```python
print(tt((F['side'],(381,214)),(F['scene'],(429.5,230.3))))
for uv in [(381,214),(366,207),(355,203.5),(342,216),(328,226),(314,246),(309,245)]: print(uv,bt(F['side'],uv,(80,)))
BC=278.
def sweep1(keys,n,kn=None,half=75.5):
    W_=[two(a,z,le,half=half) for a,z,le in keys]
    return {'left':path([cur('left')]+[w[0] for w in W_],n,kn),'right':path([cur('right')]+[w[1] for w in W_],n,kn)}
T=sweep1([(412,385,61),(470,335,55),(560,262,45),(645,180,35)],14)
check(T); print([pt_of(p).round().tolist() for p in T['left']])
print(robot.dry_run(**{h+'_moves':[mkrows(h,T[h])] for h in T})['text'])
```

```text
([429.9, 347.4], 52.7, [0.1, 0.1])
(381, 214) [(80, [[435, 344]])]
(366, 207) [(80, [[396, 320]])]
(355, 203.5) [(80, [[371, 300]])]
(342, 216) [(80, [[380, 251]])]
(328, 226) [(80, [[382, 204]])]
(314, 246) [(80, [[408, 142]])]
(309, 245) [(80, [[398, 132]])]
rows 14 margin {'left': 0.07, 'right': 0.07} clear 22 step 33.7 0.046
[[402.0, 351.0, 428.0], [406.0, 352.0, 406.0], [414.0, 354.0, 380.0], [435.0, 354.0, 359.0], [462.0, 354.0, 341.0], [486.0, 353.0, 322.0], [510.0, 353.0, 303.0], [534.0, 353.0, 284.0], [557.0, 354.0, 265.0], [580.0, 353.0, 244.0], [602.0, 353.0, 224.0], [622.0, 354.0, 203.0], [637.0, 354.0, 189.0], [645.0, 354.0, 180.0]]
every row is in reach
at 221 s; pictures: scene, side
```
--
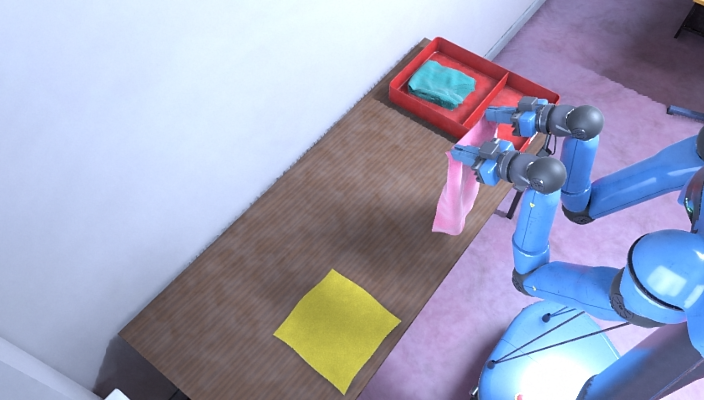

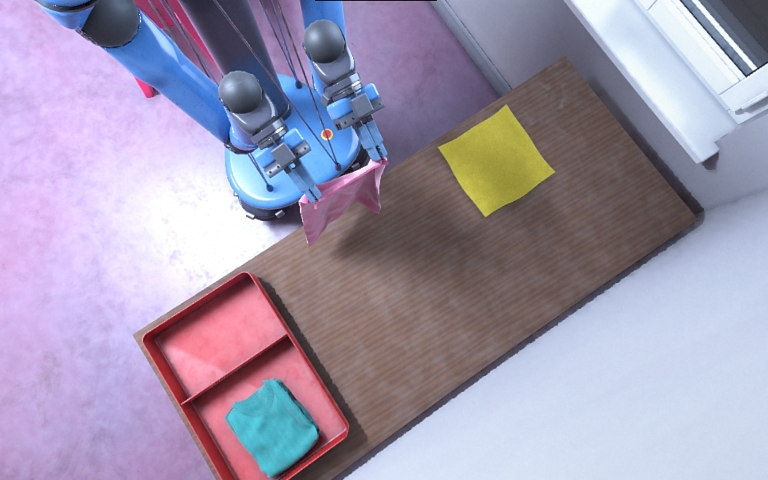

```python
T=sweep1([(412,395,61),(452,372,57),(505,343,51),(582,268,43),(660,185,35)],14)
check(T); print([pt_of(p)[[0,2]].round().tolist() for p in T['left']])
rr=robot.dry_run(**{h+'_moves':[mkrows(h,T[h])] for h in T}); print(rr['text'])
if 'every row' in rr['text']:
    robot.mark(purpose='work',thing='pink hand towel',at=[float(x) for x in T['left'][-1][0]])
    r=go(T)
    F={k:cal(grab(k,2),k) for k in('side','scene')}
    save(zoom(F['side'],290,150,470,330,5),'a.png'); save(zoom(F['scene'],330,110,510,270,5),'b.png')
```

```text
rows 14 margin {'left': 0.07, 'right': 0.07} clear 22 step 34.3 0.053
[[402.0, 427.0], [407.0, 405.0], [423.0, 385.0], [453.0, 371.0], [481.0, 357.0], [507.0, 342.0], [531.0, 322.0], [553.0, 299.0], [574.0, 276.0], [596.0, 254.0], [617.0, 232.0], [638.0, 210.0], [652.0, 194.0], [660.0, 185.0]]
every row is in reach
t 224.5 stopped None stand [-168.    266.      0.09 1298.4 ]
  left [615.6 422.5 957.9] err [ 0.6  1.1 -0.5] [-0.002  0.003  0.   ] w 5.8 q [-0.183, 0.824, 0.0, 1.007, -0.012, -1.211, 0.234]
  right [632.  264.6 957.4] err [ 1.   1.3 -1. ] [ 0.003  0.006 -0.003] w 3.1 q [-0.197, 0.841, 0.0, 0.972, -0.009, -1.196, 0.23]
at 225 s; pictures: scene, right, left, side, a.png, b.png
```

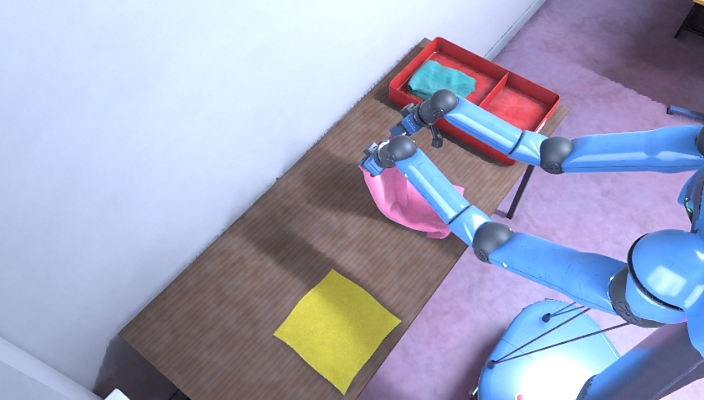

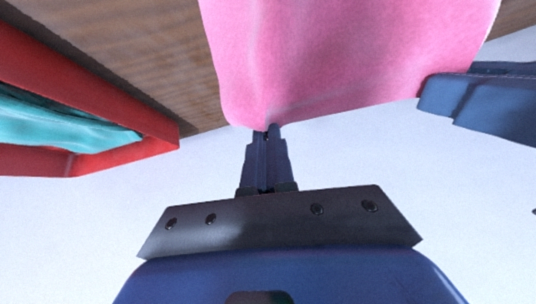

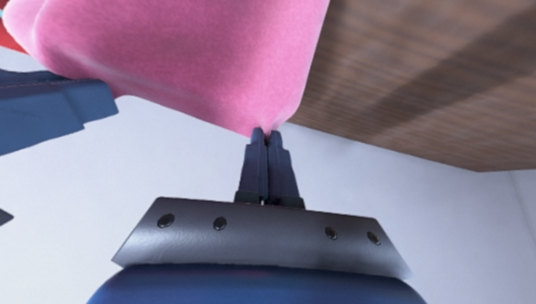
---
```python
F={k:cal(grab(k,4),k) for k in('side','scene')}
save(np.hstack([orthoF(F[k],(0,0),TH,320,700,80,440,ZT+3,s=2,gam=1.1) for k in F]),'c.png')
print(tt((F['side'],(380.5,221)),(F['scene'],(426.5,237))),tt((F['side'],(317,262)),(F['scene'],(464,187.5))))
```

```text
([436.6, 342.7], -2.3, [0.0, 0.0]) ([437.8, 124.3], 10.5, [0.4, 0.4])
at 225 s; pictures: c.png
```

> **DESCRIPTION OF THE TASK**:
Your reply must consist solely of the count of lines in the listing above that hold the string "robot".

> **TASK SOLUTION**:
3